While we do not recommend crass shaming, megaphone diplomacy or covert Cold War style propaganda efforts, we do recommend that Australia and regional actors do far more to highlight the inconsistency of China's actions with its former vows to "never seek hegemony".

If China is confident in the merit of its claims vis-a-vis others and wishes to avoid a reputation as a regional bully, it should be encouraged to submit its case to an independent umpire. We also believe much more needs to be done to increase awareness among the populations of the disputant countries of the multiple historical perspectives at the heart of this dispute. To do this, creative public and digital diplomacy offers a vast and barely tapped resource.

First, the Australian government should more proactively explain and communicate its South China Sea policies. Beyond the monologue of media releases and official statements, departments responsible for national security and foreign affairs have traditionally been digital stragglers. But the government now has access to a growing online infrastructure of social media accounts and new publishing platforms. These should be better used to help articulate its point of view at home and overseas. Former Foreign Minister Gareth Evans, in a recent op-ed in The Australian, has shown that a pithy but detailed account of Australia's position on the legalities of the dispute is possible.

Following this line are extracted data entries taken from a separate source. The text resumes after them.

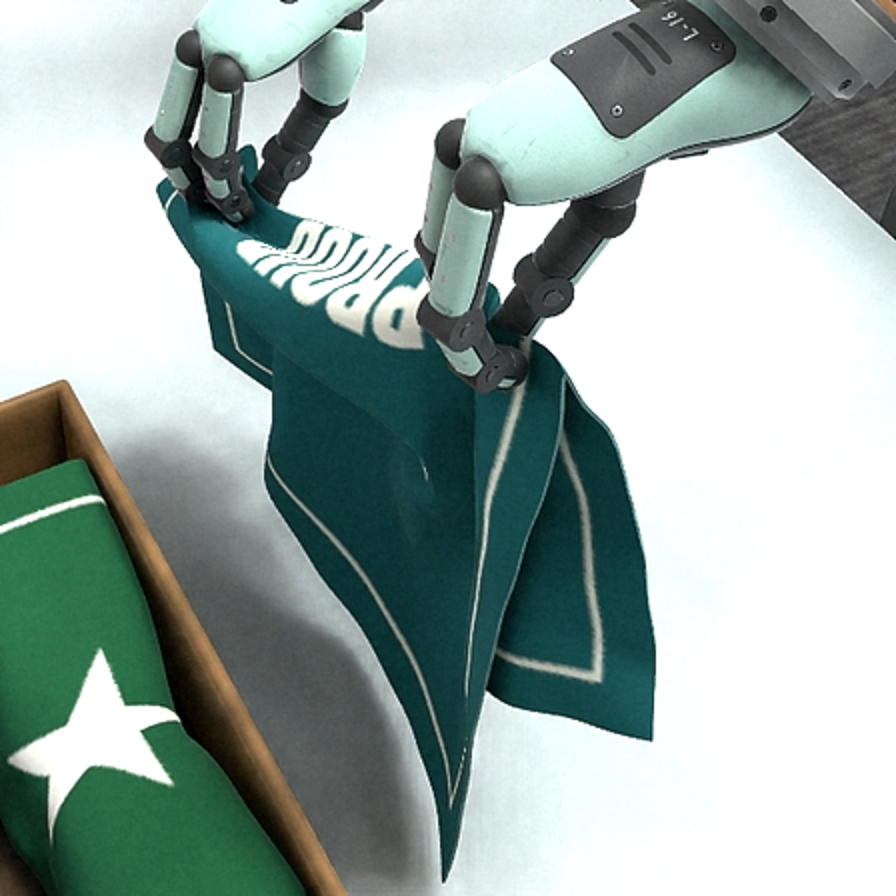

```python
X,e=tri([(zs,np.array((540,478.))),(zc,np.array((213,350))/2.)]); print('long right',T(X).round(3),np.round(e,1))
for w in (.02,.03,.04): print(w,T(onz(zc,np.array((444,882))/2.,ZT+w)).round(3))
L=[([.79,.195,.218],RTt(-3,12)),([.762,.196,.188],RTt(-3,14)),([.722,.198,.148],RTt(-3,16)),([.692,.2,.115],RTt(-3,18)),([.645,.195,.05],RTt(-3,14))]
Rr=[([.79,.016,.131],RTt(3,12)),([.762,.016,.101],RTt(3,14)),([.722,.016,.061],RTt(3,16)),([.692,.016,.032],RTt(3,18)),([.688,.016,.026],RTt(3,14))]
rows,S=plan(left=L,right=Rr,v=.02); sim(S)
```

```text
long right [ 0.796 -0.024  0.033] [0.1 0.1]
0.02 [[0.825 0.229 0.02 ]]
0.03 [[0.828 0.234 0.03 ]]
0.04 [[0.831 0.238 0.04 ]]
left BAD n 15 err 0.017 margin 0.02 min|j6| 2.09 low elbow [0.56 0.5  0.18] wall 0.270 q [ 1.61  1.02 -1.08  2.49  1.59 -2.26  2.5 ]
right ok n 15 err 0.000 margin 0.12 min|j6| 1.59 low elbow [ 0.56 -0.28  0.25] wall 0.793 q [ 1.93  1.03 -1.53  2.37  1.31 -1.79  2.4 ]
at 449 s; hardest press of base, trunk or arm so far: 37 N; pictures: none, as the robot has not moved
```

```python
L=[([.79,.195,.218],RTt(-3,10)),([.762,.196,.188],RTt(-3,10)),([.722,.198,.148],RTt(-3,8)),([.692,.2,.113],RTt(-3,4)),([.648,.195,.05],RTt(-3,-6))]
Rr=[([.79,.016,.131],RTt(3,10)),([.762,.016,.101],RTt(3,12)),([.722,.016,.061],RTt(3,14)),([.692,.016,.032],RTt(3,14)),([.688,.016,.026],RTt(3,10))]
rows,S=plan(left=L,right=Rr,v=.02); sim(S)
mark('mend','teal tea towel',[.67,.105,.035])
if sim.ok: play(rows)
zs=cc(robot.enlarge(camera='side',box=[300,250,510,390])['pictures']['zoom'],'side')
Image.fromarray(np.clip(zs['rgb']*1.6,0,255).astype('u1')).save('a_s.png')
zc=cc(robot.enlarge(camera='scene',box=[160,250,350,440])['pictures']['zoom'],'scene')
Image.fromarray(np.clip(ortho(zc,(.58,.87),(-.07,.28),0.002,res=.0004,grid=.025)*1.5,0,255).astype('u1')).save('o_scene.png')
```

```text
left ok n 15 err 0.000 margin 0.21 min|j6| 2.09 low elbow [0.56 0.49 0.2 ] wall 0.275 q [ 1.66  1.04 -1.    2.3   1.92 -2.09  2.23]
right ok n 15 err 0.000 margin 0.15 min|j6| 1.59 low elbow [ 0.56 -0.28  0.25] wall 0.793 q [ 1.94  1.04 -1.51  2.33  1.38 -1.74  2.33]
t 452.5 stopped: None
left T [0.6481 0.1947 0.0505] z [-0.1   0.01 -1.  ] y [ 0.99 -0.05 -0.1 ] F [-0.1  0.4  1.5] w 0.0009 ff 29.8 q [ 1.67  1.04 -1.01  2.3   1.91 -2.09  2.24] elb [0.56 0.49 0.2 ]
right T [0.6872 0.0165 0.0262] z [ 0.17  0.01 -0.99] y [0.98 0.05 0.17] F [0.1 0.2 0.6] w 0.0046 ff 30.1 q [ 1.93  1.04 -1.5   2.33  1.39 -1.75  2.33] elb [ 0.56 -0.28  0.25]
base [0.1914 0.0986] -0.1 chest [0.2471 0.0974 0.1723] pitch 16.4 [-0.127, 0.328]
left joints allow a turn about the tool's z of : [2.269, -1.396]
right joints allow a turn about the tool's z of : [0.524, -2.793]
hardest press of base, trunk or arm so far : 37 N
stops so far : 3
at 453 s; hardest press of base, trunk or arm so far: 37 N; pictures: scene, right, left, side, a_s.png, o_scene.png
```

Second, the government should work with universities and think-tanks to encourage Australian-perspective policy research that is accessible, timely and interactive. For example, the government could fund research institutes to geo-code reported South China Sea maritime incidents, track official statements and tag satellite imagery on an online map in real-time or establish a website to explain the claims of each disputant. Such online research would prove a powerful resource for journalists, policymakers and academics and help sort fact from fiction.

Third, the Australian government and influential foreign policy actors should use counter messaging to strategically highlight inconsistent and false assertions made by China in the South China Sea. The Chinese government's expanding presence on foreign social media networks and recent moves to hire a western public relations firm reveal a country that cares increasingly about its international reputation. Providing a fact-check mechanism to illuminate on-the-ground realities would help better inform Australians and strengthen global public discourse.

Our current stance of talking quietly while continually boosting defence spending and alliance cooperation may be dangerous longer term – it is how security dilemmas are spawned. Australia will always have to tread a fine line in the South China Sea, but we shouldn't be afraid to foster sensible debate and discussion through public diplomacy and greater public investment in more strategic and creative policy thinking. Once a multi-dimensional approach to the South China Sea is in place, Australia will be in the best possible position to proactively pursue what we desperately want. And that is the uninterrupted continuation of a peaceful and prosperous neighbourhood.